“Look here,” he said, “I’m going to keep my eye on that boy of yours and your wife. I intend to make the house decent, and see that the boy has a chance to learn something, and take care they’re not too hard run. But I’m going to keep my eye on you too—at least, I shall see that some one else does—and if you make things uncomfortable you’ll be made pretty uncomfortable yourself, that’s all. I’d advise you to try the new recreation of going to work. It’ll be good for your health. Sort of athletics.”
And he kept his word.
It was a marvel of a holiday. It is not possible that among all the holiday-makers there were two others who were nearer the rapture of Paradise than these two little Pilgrims.
When it was at an end they went home with John Holt. It was a wonderful home-going. The house was a wonderful house. It was one of the remarkable places that some self-made western men have built and furnished, with the aid of unlimited fortunes and the unlimited shrewd good sense which has taught most of those of them whose lives have been spent in work and bold ventures that it is more practical to buy taste and experience than to spend money without it. John Holt had also had the aid and taste of a wonderful little woman, whose life had been easier and whose world had been broader than his own. Together they had built a beautiful and lovable home to live in. It contained things from many countries, and its charm and luxury might well have been the result of a far older civilization.

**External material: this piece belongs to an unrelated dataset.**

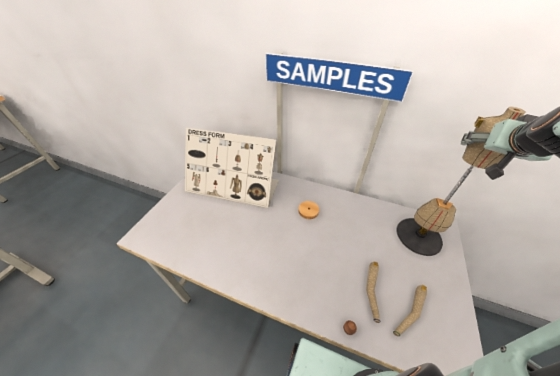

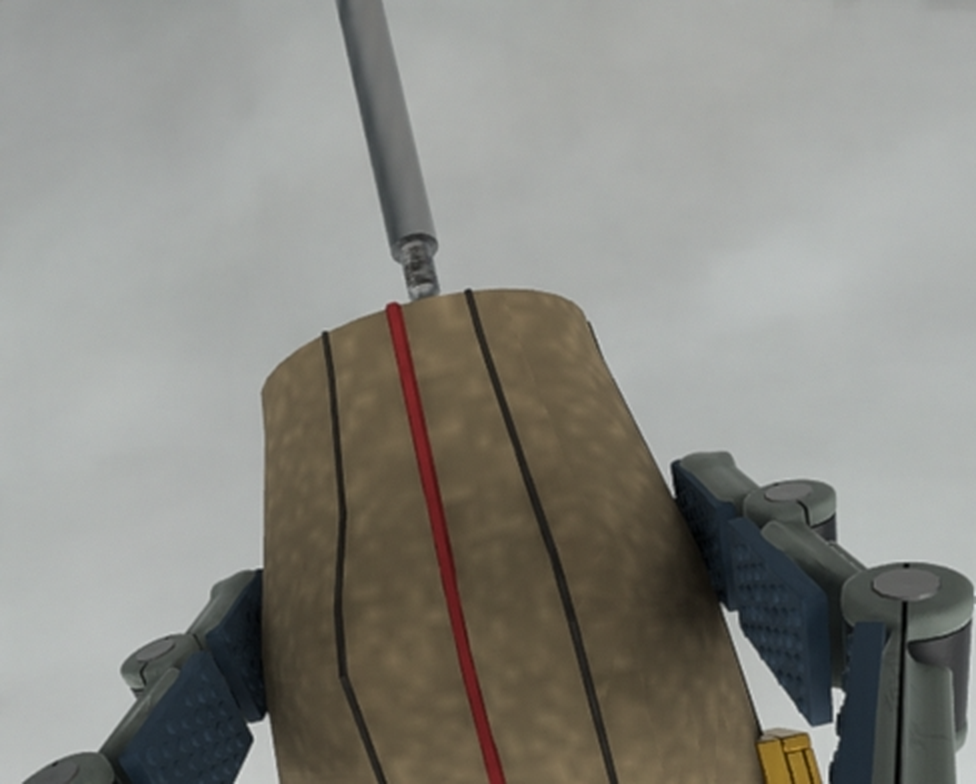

“Don’t you think, Robin,” said Meg, in a low voice, the first evening, as they sat in a deep-cushioned window-seat in the library together, “don’t you think you know what She was like?”
They had spoken together of her often, and somehow it was always in a rather low voice, and they always called her “She.”
Robin looked up from the book he held on his knee. It was a beautiful volume She had been fond of.
“I know why you say that,” he said. “You mean that somehow the house is like her. Yes, I’m sure it is, just as Aunt Matilda’s house is like her. People’s houses are always like them.”
“This one is full of her,” said Meg. “I should think John Holt would feel as if she must be in it, and she might speak to him any moment. I feel as if she might speak to me. And it isn’t only the pictures of her everywhere, with her eyes laughing at you from the wall and the tables and the mantels. It’s herself. Perhaps it is because she helped John Holt to choose things, and was so happy here.”
“Perhaps it is,” said Robin; and he added, softly, “this was her book.”